The antidiabetic drug metformin elevates receptor tyrosine kinase activity and inositol 1,4,5-trisphosphate mass in Xenopus oocytes

Although metformin is an important antidiabetic, its mechanism of action is still unknown. To study its mechanism, we examined metformin stimulation of insulin action on the Xenopus oocyte. Similar to therapeutic concentrations, maximal stimulation of insulin-induced meiotic cell division was achieved at about 1-10 mu g/ml (or 7.7-77 mu M) metformin. An equivalent concentration of metformin was required to elevate receptor tyrosine kinase activity (in whole cells or a membrane-colter preparation) and, through this tyrosine kinase activation, inositol 1,4,5-trisphosphate (IP3) production.
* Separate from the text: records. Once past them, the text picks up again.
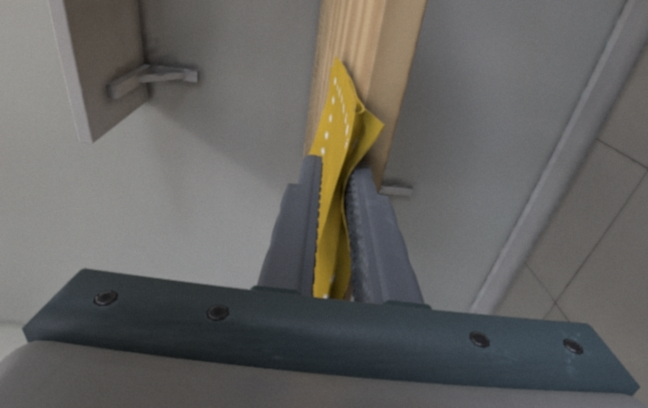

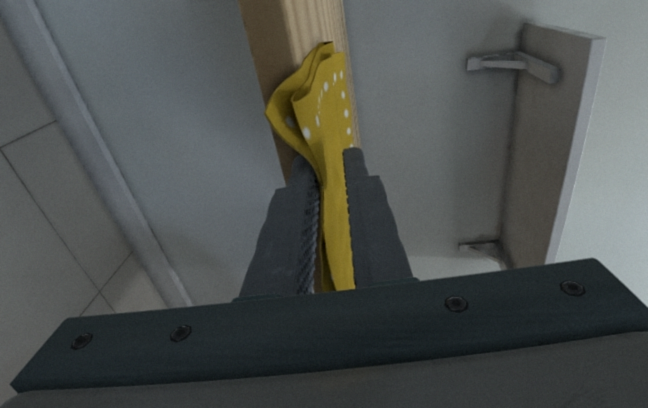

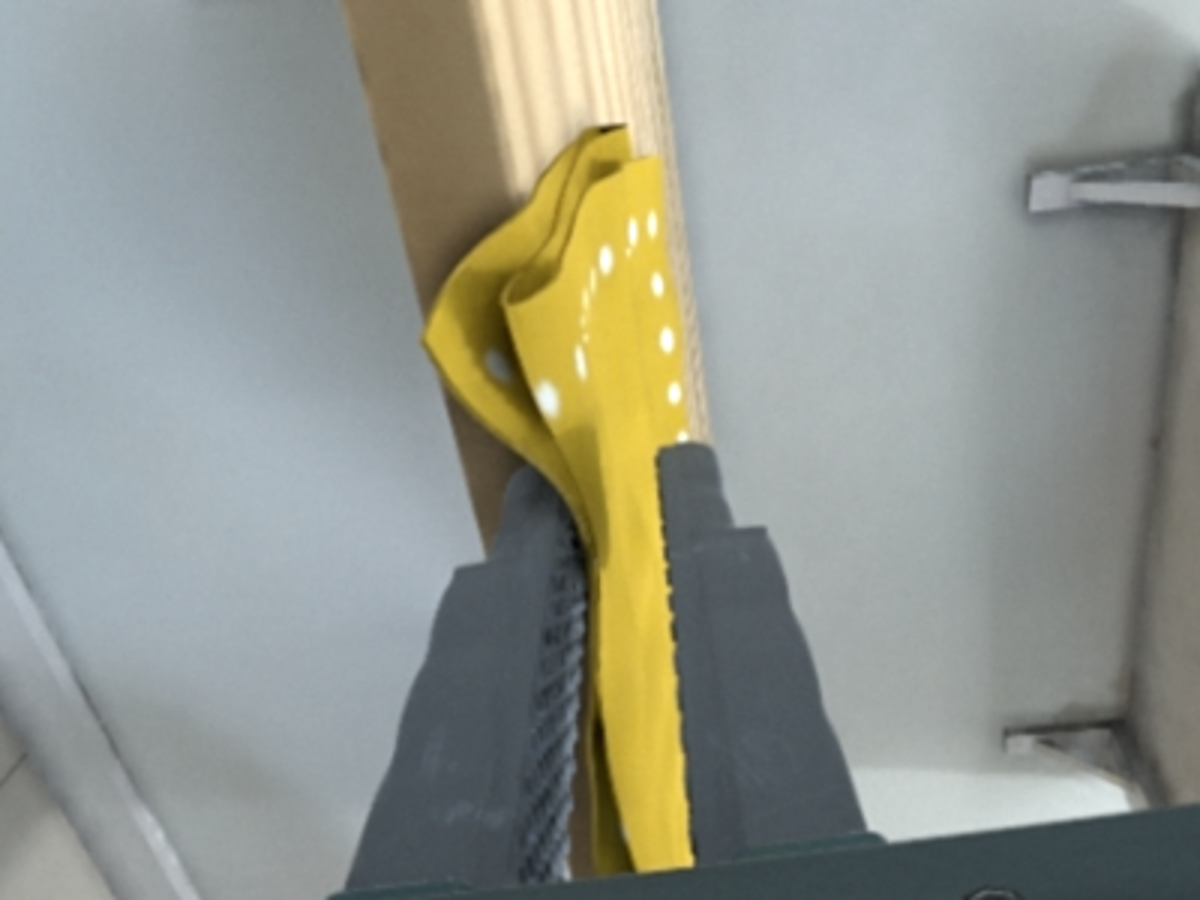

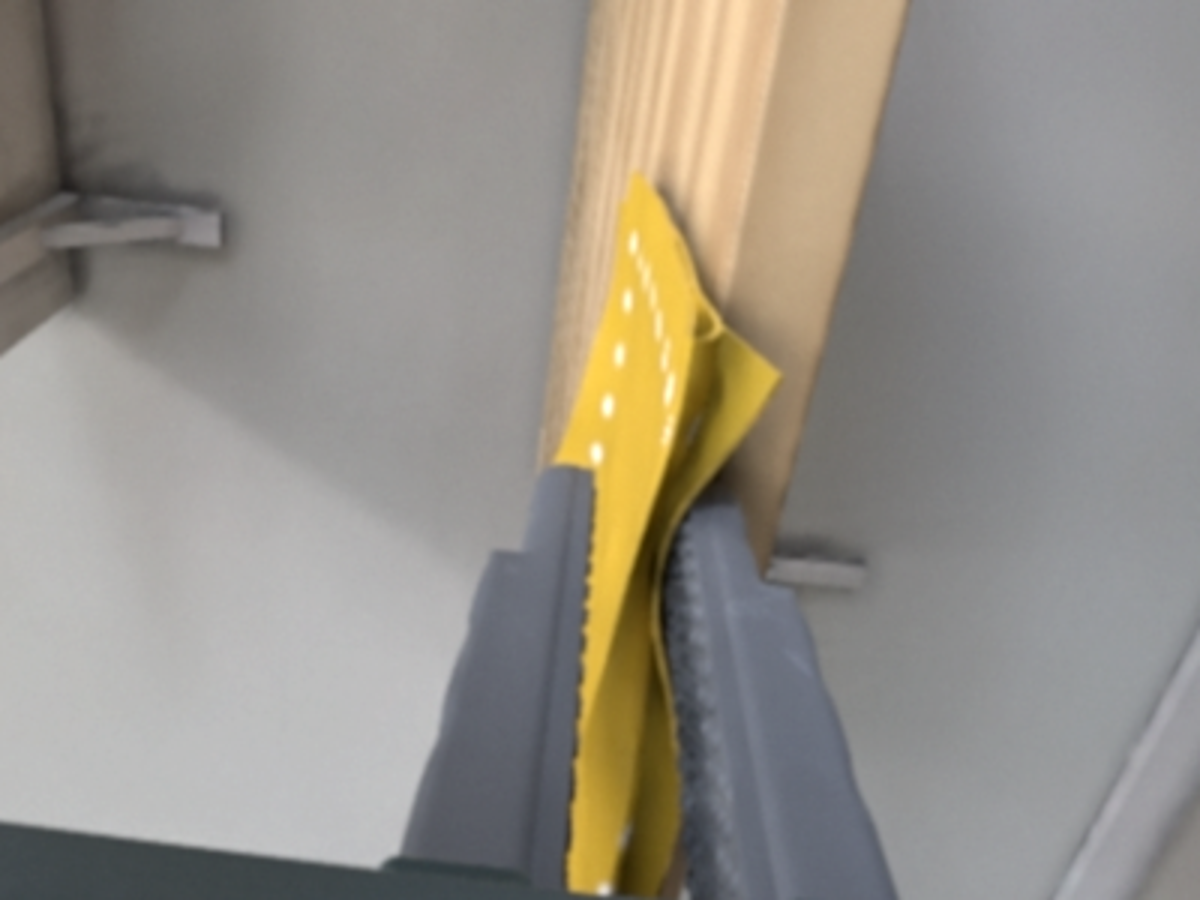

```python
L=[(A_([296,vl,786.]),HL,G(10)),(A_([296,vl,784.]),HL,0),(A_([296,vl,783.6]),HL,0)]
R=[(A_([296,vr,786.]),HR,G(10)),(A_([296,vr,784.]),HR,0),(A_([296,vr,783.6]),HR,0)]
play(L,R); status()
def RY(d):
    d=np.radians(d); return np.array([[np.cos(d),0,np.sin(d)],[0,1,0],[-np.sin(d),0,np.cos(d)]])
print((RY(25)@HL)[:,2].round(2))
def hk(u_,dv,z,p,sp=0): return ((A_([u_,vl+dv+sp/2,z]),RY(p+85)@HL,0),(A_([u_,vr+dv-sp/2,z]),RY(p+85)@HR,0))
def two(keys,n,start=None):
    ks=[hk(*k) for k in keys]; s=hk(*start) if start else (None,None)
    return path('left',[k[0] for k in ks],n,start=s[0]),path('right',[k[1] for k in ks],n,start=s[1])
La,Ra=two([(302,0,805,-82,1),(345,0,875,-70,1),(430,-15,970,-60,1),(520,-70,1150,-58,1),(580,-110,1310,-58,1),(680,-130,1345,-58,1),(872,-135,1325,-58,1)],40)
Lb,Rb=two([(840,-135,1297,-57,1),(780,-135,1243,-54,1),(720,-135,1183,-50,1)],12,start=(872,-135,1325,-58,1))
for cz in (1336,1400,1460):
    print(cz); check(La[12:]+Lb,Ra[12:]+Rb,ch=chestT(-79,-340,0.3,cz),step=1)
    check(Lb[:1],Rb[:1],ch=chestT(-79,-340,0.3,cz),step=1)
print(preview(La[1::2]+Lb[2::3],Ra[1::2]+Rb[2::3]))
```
With whole cells, the preincubation time for metformin stimulation of insulin action (similar to 1 h) was equivalent to the time required for metformin to maximize tyrosine phosphorylation and raise IP3 levels. With the membrane-cortex preparation, metformin was active within minutes; thus, metformin may act at an intracellular site. Since metformin can increase IP3 mass, we prevented elevation of calcium by prior microinjection of a calcium chelator or heparin (a drug that inhibits IP3 binding to the IP3 receptor). Both the chelator and heparin blocked metformin stimulation of insulin action on whole cells. Since microinjection of IP3 also stimulates insulin action, metformin may stimulate insulin action by elevation of intracellular calcium in addition to activation of the receptor tyrosine kinase.